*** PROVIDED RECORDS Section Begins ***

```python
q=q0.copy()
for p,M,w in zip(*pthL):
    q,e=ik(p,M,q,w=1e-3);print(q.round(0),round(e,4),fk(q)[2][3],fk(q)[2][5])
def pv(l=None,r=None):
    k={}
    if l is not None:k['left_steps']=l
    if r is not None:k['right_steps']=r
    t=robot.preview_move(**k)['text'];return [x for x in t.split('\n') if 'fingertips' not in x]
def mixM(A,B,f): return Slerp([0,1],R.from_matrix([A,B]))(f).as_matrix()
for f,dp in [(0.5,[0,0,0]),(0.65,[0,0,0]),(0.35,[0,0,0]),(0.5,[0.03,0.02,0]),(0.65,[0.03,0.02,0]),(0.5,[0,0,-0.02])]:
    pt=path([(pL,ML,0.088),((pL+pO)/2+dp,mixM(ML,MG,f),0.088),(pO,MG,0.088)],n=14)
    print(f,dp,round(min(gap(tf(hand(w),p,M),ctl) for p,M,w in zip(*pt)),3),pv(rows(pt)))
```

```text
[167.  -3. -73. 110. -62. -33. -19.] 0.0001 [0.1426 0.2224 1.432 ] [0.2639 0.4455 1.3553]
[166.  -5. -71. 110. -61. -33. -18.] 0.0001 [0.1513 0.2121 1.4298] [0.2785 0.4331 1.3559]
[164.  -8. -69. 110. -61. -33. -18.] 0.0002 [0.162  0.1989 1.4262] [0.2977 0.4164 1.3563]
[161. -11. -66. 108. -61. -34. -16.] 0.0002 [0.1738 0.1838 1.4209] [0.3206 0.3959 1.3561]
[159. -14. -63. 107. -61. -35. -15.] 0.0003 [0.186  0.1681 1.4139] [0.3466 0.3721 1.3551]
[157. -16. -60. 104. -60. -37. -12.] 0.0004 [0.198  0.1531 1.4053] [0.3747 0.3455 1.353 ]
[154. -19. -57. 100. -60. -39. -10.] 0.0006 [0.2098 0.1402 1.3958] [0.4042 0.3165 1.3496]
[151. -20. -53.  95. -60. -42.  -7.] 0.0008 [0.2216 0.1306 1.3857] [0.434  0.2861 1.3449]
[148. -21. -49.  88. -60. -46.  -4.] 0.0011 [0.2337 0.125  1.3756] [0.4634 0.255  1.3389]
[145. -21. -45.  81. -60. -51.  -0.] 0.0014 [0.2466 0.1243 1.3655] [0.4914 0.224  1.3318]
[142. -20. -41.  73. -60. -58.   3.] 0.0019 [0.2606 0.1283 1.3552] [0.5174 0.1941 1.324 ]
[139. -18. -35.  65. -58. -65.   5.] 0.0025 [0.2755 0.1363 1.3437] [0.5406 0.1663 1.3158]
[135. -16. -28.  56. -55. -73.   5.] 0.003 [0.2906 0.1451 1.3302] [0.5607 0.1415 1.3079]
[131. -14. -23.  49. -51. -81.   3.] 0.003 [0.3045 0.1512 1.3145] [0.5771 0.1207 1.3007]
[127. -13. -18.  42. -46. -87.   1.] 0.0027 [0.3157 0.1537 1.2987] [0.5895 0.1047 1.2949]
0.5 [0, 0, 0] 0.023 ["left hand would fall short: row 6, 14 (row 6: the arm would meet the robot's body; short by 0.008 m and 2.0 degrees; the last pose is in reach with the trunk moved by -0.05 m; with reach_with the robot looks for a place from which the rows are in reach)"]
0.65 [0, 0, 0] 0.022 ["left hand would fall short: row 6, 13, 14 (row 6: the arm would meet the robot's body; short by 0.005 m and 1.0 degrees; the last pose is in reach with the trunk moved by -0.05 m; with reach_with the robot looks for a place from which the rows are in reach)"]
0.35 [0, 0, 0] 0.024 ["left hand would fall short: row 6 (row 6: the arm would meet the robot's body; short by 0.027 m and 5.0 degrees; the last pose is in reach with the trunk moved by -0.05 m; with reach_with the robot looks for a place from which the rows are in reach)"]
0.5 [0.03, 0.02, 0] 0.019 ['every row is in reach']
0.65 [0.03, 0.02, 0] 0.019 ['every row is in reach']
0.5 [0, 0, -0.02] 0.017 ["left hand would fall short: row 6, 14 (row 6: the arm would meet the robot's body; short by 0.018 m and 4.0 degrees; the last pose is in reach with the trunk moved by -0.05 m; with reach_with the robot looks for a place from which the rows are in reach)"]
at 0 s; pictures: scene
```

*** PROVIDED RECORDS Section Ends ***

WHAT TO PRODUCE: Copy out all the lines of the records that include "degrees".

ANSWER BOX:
0.5 [0, 0, 0] 0.023 ["left hand would fall short: row 6, 14 (row 6: the arm would meet the robot's body; short by 0.008 m and 2.0 degrees; the last pose is in reach with the trunk moved by -0.05 m; with reach_with the robot looks for a place from which the rows are in reach)"]
0.65 [0, 0, 0] 0.022 ["left hand would fall short: row 6, 13, 14 (row 6: the arm would meet the robot's body; short by 0.005 m and 1.0 degrees; the last pose is in reach with the trunk moved by -0.05 m; with reach_with the robot looks for a place from which the rows are in reach)"]
0.35 [0, 0, 0] 0.024 ["left hand would fall short: row 6 (row 6: the arm would meet the robot's body; short by 0.027 m and 5.0 degrees; the last pose is in reach with the trunk moved by -0.05 m; with reach_with the robot looks for a place from which the rows are in reach)"]
0.5 [0, 0, -0.02] 0.017 ["left hand would fall short: row 6, 14 (row 6: the arm would meet the robot's body; short by 0.018 m and 4.0 degrees; the last pose is in reach with the trunk moved by -0.05 m; with reach_with the robot looks for a place from which the rows are in reach)"]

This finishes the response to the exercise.